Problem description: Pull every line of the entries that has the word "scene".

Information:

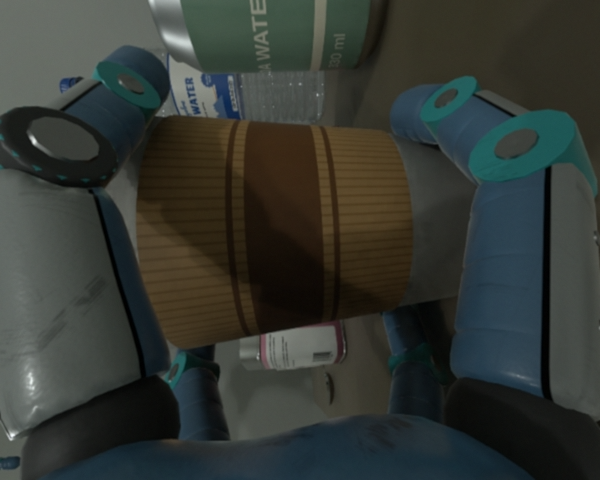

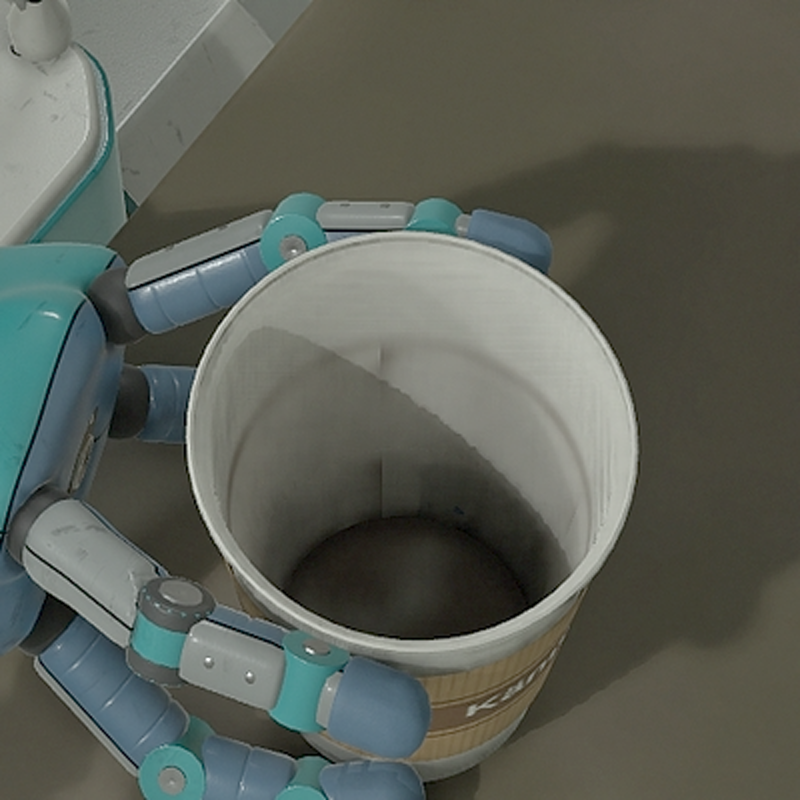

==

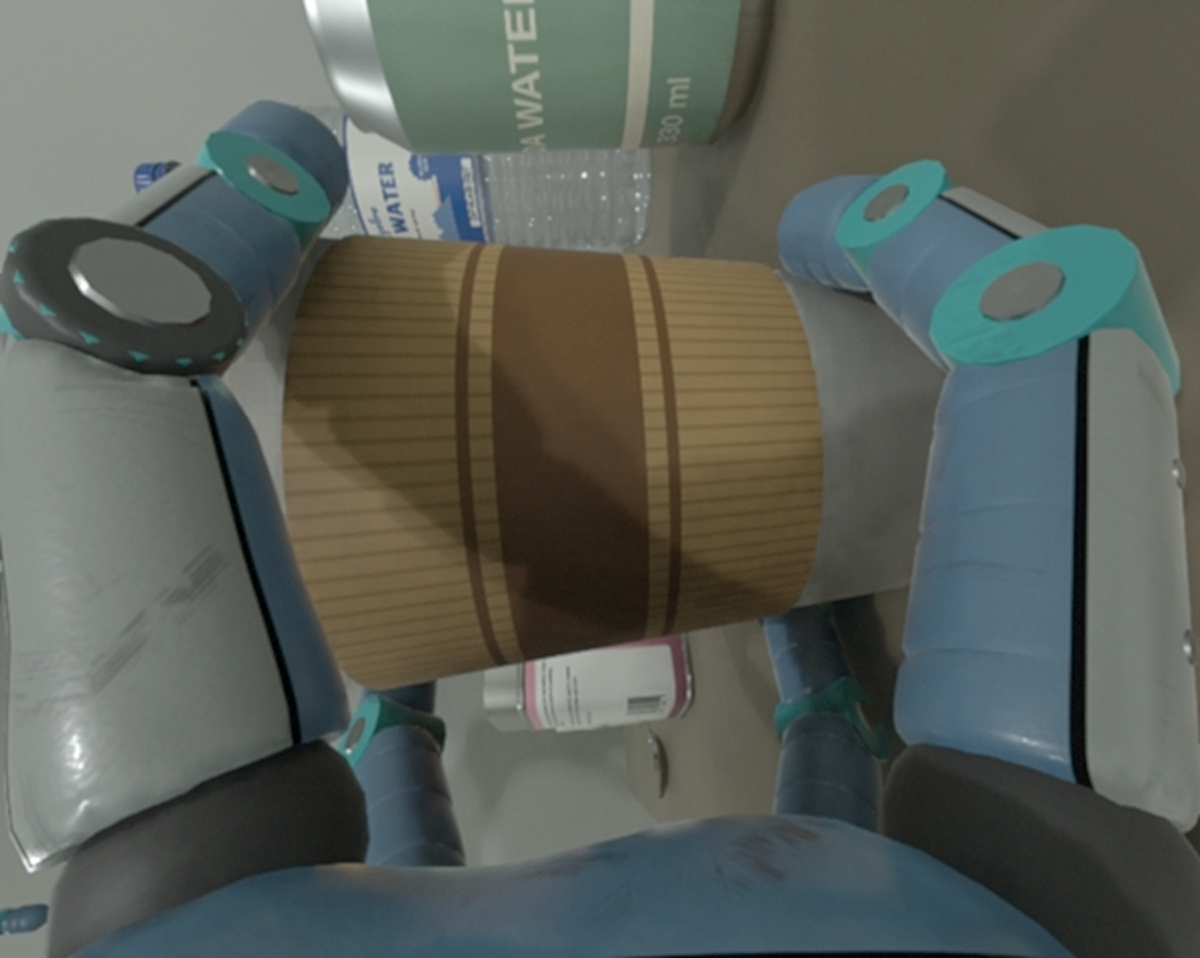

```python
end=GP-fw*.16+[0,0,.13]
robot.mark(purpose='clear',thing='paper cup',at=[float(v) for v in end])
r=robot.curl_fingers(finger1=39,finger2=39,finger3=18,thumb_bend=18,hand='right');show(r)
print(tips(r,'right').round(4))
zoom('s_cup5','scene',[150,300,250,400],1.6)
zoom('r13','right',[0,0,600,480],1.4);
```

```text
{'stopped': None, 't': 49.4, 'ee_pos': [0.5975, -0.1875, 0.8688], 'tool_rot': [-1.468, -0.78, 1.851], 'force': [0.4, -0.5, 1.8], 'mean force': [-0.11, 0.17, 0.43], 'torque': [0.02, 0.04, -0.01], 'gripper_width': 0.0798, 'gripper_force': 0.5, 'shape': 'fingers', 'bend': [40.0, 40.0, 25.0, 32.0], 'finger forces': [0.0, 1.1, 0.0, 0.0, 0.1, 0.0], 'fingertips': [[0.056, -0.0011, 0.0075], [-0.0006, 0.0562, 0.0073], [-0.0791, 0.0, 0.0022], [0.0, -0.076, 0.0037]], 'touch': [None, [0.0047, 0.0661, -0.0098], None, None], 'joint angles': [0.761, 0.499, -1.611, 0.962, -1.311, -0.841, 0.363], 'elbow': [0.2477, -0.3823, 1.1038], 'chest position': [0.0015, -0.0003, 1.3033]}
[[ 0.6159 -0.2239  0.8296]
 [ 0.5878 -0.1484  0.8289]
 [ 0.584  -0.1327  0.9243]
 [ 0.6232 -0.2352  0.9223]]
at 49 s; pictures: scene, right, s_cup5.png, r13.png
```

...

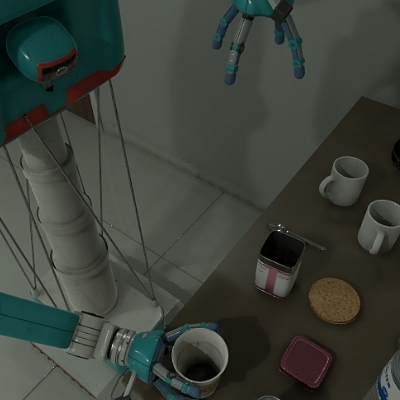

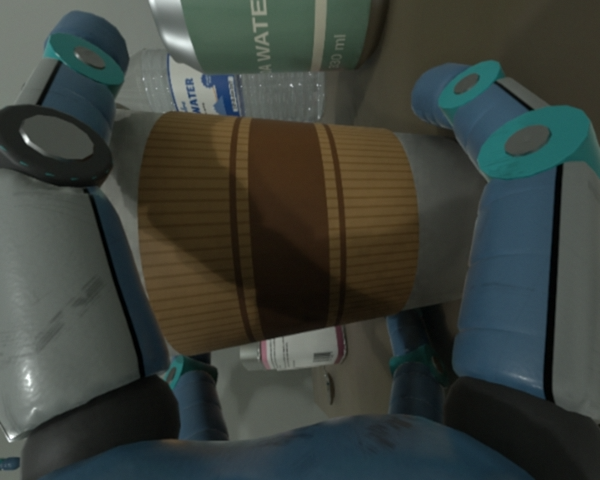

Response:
zoom('s_cup5','scene',[150,300,250,400],1.6)
at 49 s; pictures: scene, right, s_cup5.png, r13.png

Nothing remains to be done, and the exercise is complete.